— Комиссар? — произнёс он.
Ярик обратил на него этот свой взгляд. Он внимательно изучил Рогге, замечая всё. Рогге знал о суеверии орков касательно силы взгляда Яррика. В этот момент он целиком и полностью разделял их веру.
— Полковник, — поприветствовал его Яррик. Он отвернулся от Рогге и двинулся к прутьям клетки. Рогге увидел, как он обшаривает своим глазом зону рабских загонов.
— Сообщите мне то, что мне требуется знать, — сказал комиссар.
Рогге сглотнул. Никакого приговора, никакого осуждения, никаких требований объясниться.

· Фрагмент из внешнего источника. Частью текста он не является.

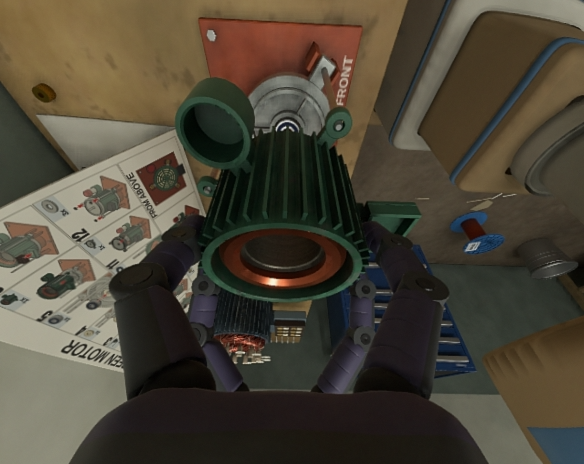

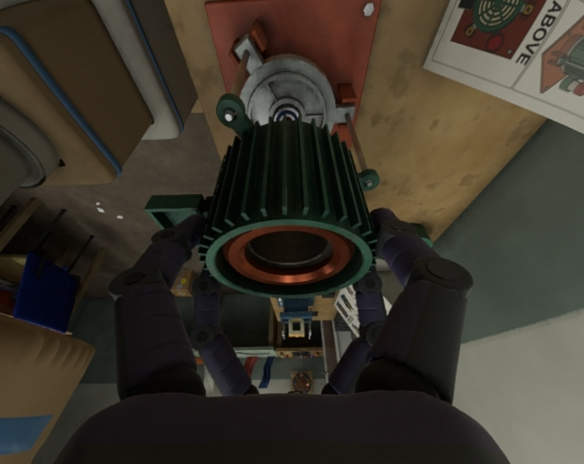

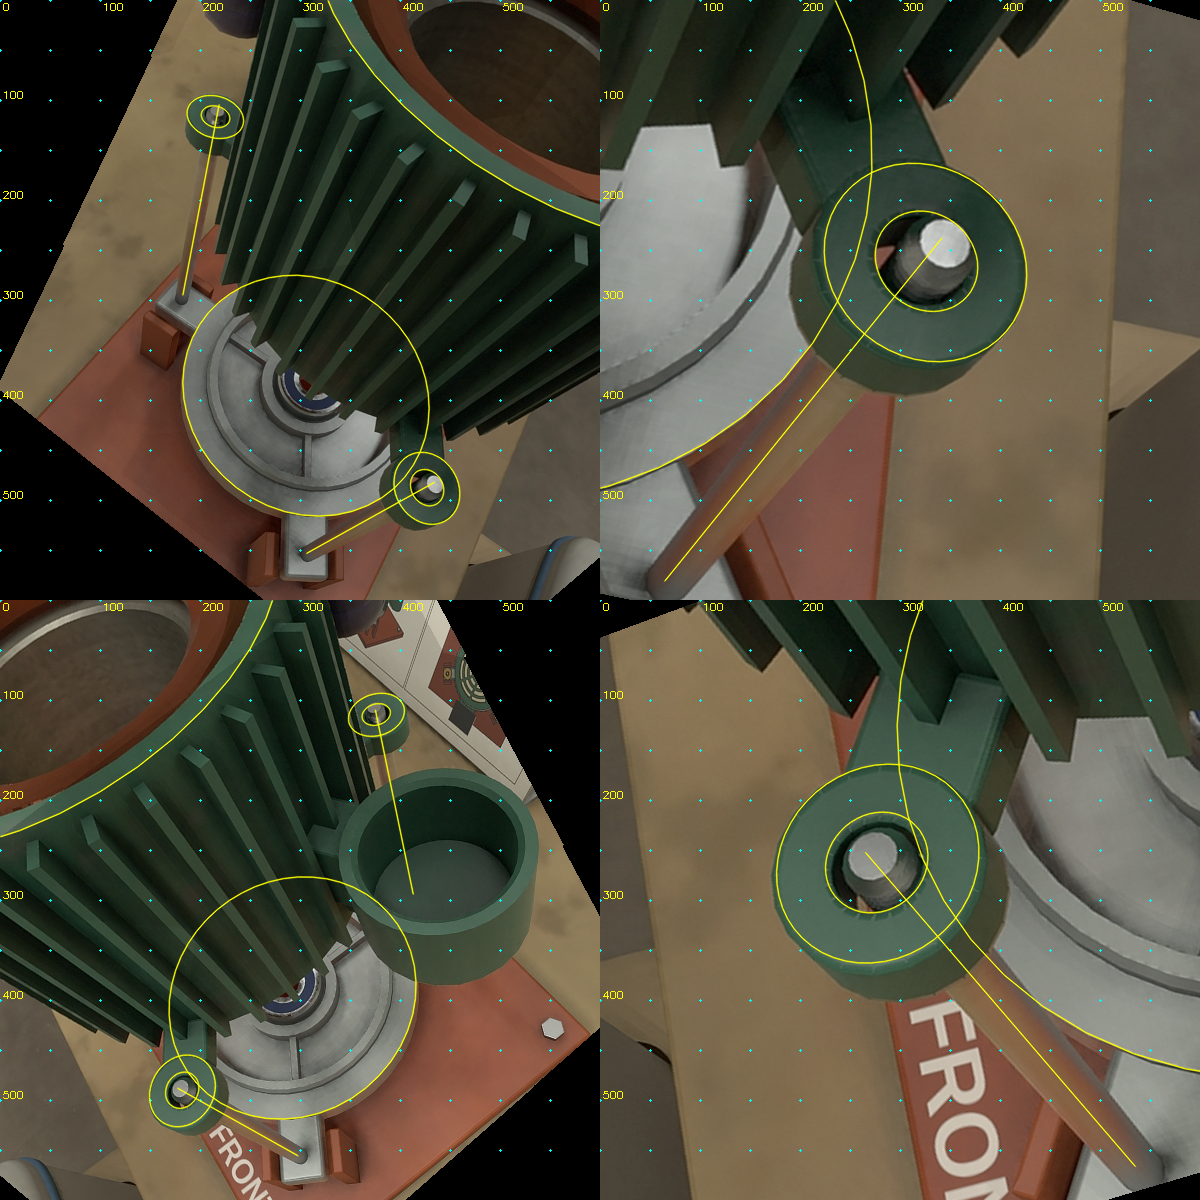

Вместо этого — простая просьба предоставить информацию, высказанная с уверенностью человека, не знающего, что такое капитуляция. Рогге вытянулся ещё прямее, испытывая соблазн разрыдаться от благодарности. Он получил второй шанс. Он добьётся искупления.
— В рабочих сменах нет никакой закономерности, — сказал он комиссару. — Мы никогда не знаем, сколько нас здесь продержат. Когда нас выводят наружу, мы работаем, пока не начинаем валиться с ног.
Яррик кивнул. Рогге смотрел, как он трогает прутья клетки, проверяя их на крепость. Пайка была неряшливой, а клетка имела примитивную конструкцию, но ограждение было достаточно прочным, чтобы удержать орков, не говоря уже о людях. Из самой клетки не сбежать.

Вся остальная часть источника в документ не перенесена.